Dihadapan Wartawan, Kapolres Merauke, AKBP Sandi Sultan mengungkapkan kronologi kejadian yang mengakibatkan 2 korban meninggal dunia di lokasi yang sama.
Dari penjelasan Kapolres Merauke, kedua tersangka pembunuhan sempat mengkonsumsi minuman keras lokal di jalan Arafura Yobar, karena berada dalam pengaruh alkohol, tersangka yang melihat korban lewat langsung menghadang untuk memberhentikan korban, karena menolak berhenti tersangka langsung menusuk dada korban dengan pisau.
Korban Yohanes Pasapan yang mendapat luka tusukan mencoba melarikan diri, namun akhirnya terjatuh akibat luka tusukan.
Usai menikam korban pertama , tersangka Emilianus Kembali melanjutkan minum minuman keras sebelum memberhentikan 2 motor yang kembali melintas.
Salah satu motor yang sempat diberhentikan paksa dimintai uang sebesar 20 ribu rupiah oleh martinus misa, namun naas korban bernama Ahmad Rifai yang mengatakan tidak memiliki uang langsung ditikam oleh tersangka Amilianus, korban sempat melarikan diri namun juga terjatuh akibat lua yang dialami.
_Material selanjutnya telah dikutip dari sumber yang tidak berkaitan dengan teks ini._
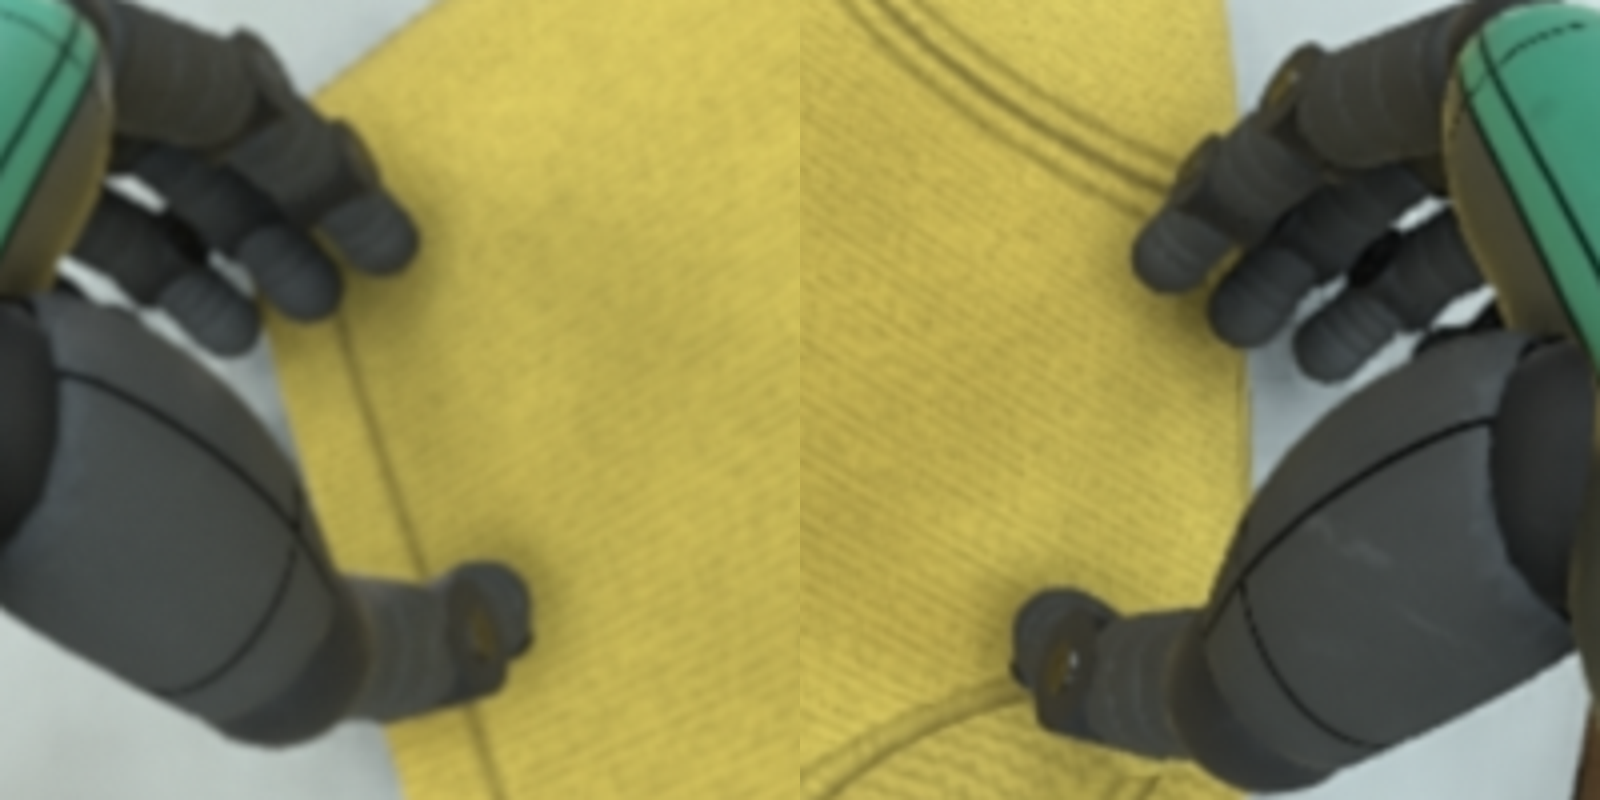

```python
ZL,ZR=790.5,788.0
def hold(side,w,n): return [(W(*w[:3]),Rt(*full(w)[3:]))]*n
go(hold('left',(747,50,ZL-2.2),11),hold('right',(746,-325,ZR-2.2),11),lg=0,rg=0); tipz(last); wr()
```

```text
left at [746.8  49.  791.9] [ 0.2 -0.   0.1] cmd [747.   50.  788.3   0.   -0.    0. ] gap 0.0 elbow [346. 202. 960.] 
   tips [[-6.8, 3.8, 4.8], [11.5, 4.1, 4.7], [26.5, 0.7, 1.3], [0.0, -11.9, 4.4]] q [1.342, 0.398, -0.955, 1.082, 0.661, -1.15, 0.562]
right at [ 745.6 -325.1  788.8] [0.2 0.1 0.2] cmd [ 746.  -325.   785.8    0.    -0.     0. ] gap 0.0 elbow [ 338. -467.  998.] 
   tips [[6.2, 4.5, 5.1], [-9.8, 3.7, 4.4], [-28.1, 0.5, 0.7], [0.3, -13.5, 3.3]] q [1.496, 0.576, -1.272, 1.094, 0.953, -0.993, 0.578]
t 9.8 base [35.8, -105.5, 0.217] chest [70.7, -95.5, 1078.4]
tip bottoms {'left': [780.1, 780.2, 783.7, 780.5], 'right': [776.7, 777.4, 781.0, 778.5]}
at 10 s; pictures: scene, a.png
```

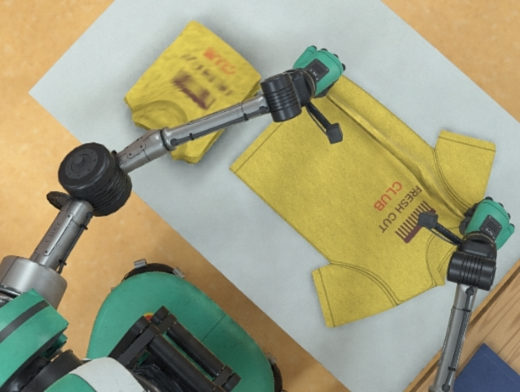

“pada tanggal 6 agustus 2022, sekitar jam 22:00 tersangka sedang minum minuman keras di jalan Arafura Yobar, jadi sebelum melakukan pembunuhan ini mereka minum minuman keras lokal terlebih dahulu “ Ungkap Kapolres Merauke.
Berdasarkan pemeriksaan sejumlah saksi kedua tersangka ditangkap oleh satua reskrim dan dihadirkan bersama sejumlah barang bukti berupa satu pisau dapur, satu helai jaket milik korban dan satu kaos milik korban saat Konferensi pers.
Atas perbuatannya kedua tersangka diancam pasal 228 KUHP dengan pidan penjara 15 tahun.